911 call captures mother's terror after two killed in Dalton

photo Emilio Christopher Canales, 27, is charged with two counts of murder and one count of aggravated assault in the shooting deaths of his father and brother and wounding of his mother in Dalton.

DALTON, Ga. - Bloody and hysterical, 50-year-old Deborah Canales fled up her street and burst through her neighbor's door.

She screamed that her son had shot her and her husband, a neighbor told 911.

"Where was she shot at?" the dispatcher asked.

"In her knee and stomach," the neighbor said. A woman's screeches can be heard in the background. "She's just saying that she's hurting right now."

But when the dispatcher asked if Canales knew where her younger son, Emilio, was, she said she didn't know.

"Just stay in your house, OK?" the dispatcher warned.

Police swarmed the houses along Dude Street at 9:30 a.m. Sunday. Three officers walked up the road with handguns drawn, said Willard Penton, a neighbor who peeked out his window. Emilio Canales Sr. and his 31-year-old son, Francisco, were found dead inside their home, and his younger son was gone.

Whitfield County Coroner Bobbie Dixon would later describe their bodies as too bloody to identify how many times they were shot.

Back at the neighborhood, Doris Redrow, who lives around the bend, saw Deborah Canales carried on a stretcher down to the ambulance waiting at the bottom of the short hill.

Police say she was in critical condition but is recovering at Hamilton Medical Center and will live.

Emilio Canales Jr. was captured early Sunday afternoon after police got an accurate description of the escape car. The 27-year-old was charged with two counts of murder and aggravated assault.

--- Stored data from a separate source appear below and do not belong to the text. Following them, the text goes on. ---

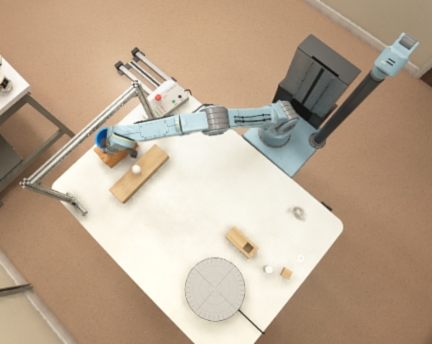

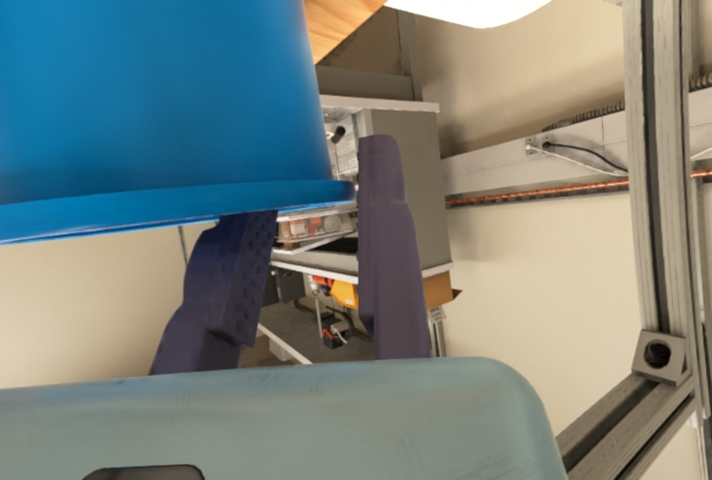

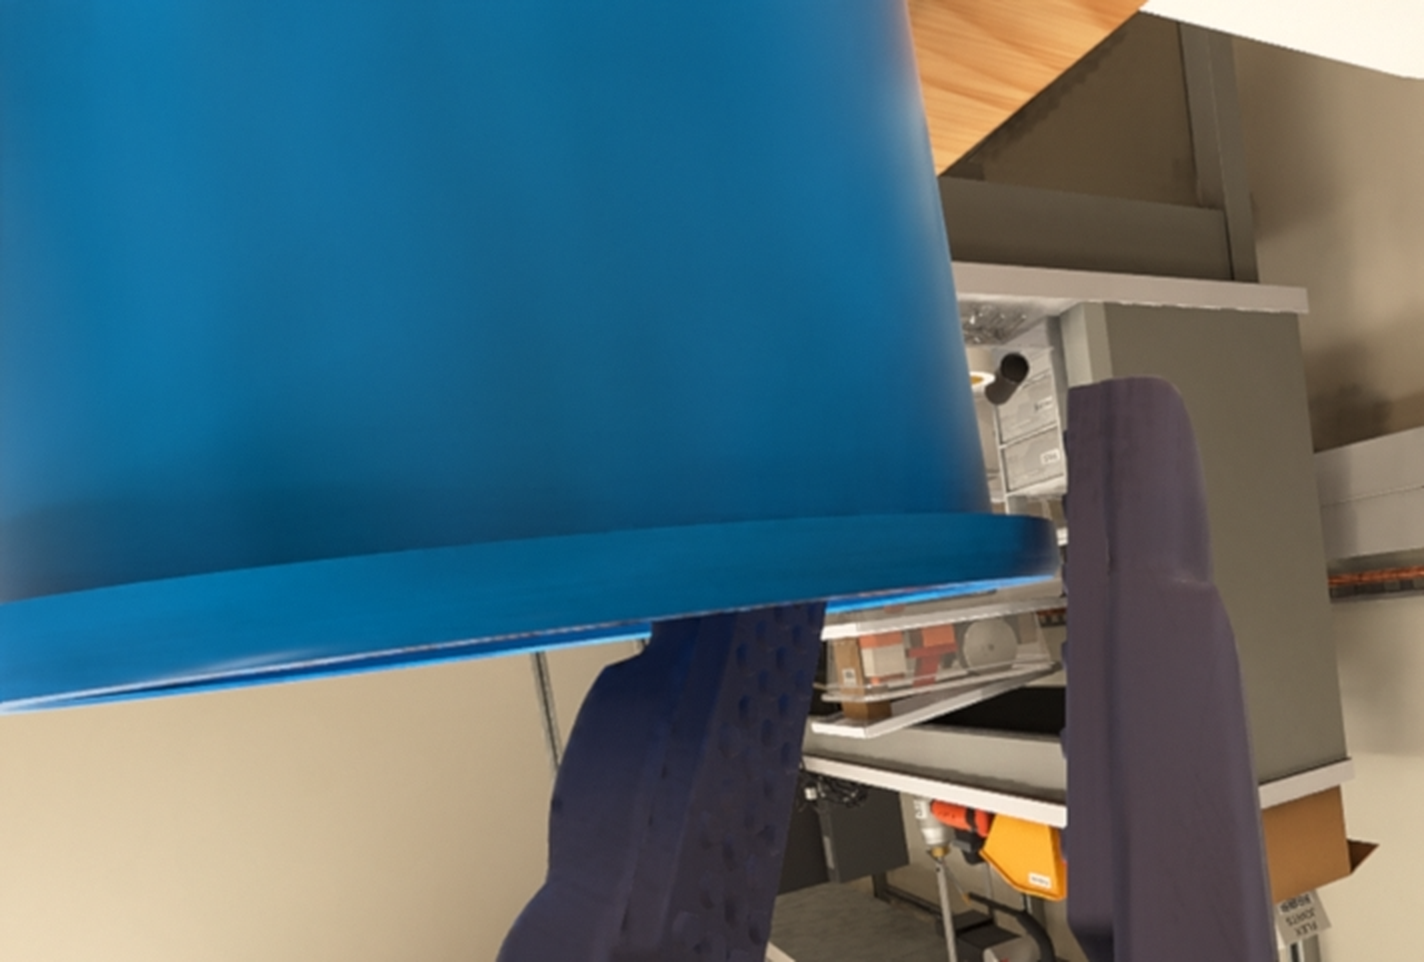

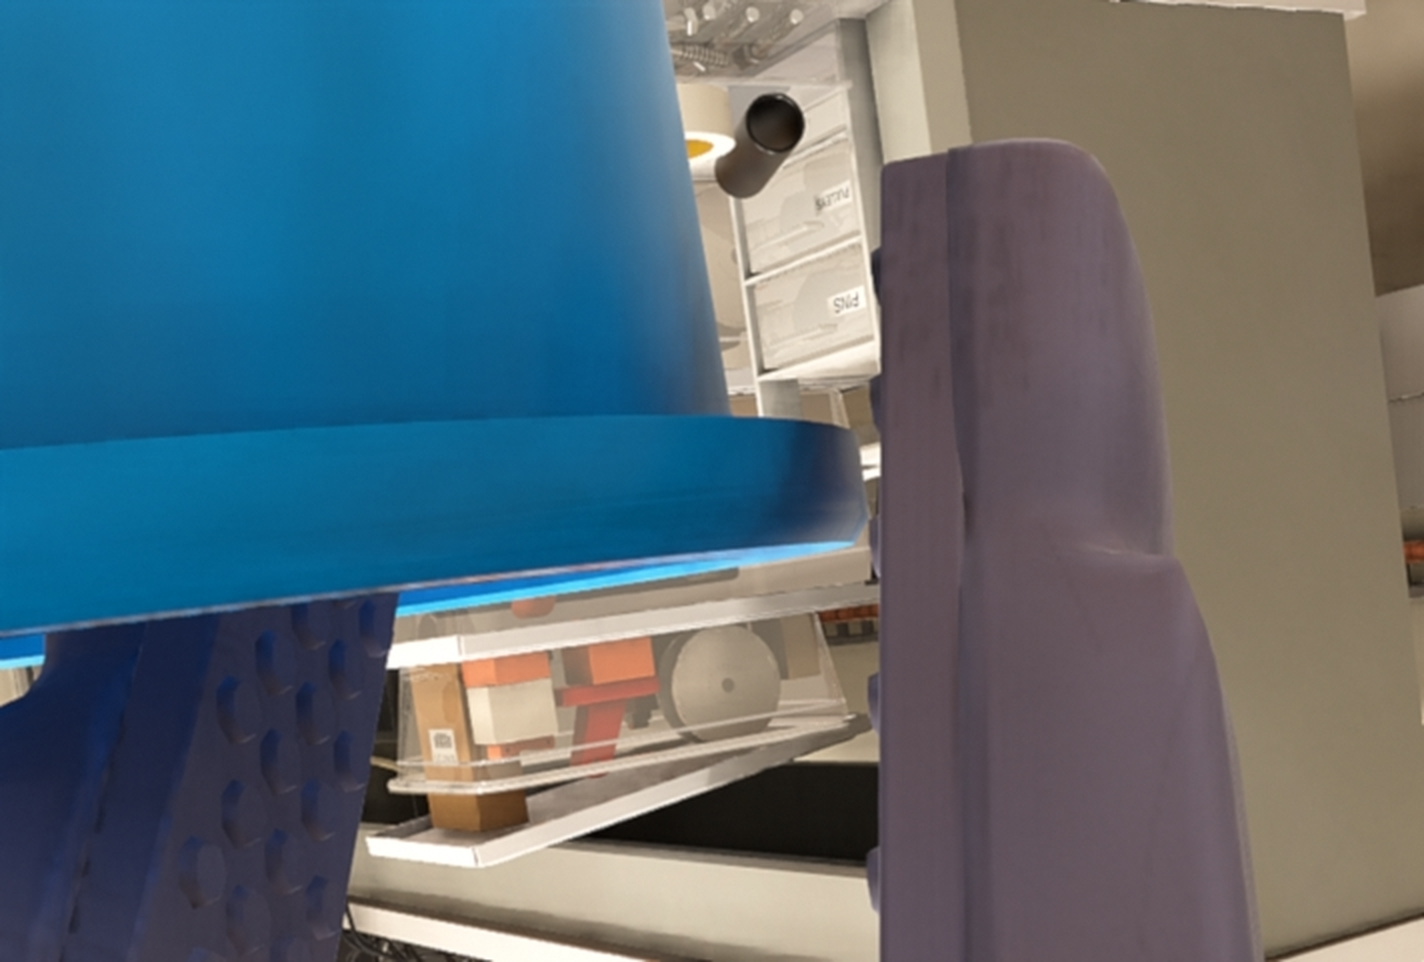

The shooting wasn't related to drugs or gang activity, said Dalton police spokesman Bruce Frazier. It started with a fight, but he wouldn't go into details.

But Emilio Canales Jr. was affiliated with a gang the first time he got in trouble with police when he was 21, Frazier said. After his first arrest he was in and out of jail until the shooting Sunday, his records show.

It wasn't clear what gang he was with, but in March 2006 he fired at the ground in a group of people with three other gang members, a police report shows.

His older brother, Francisco, was also there and had fired a handgun, too, the report shows. The shrapnel from the bullet remains struck two people, the report shows.

Both faced multiple charges, including aggravated assault. Emilio Canales also was charged with gang activity, but that charge was later dropped when he was indicted.

And when Emilio Canales pleaded guilty in September of that year, his brother's charges were dismissed, court records show.

Emilio Canales went to prison for two years. When he was released, he was placed on probation for 12 more years and given special instructions from the court to have no contact with gang members, records show.

He went back to live with his parents on Dude Street, but he continued to violate probation. Once when an officer came looking for him in 2011 after he didn't pay his fees, his mother told them he had lived with the family "from time to time," court records show.

He also refused to pay child support for his 9-year-old daughter, the girl's mother complained to the court. And another woman filed a protection order against Emilio Canales, saying he threatened to kill her.

In January 2011, the woman told the court that when she accused him of using drugs he slapped her across the face, pushed her on the floor and then tried to strangle her, records show. The one-year protection order was served to Emilio Canales in Whitfield County Jail, where he was being held on new charges of probation violation and giving a false name to police.

Three days before Emilio Canales was charged with killing his family, he was told to be in court this summer to begin paying for his daughter's care, records show.

He remains in Whitfield County Jail. On his Facebook account, friends post underneath a smiling photo that they will miss him. Another photo on his page displays four 1911 pistols arranged in a row.

Meanwhile, neighbors on Dude Street have a mixed reaction. Penton plans to pack up and leave as soon as he finds a new home.

Redrow says she isn't fazed by the violence.

"It doesn't scare me," she said. "I lived in Michigan for years. That's a scary place."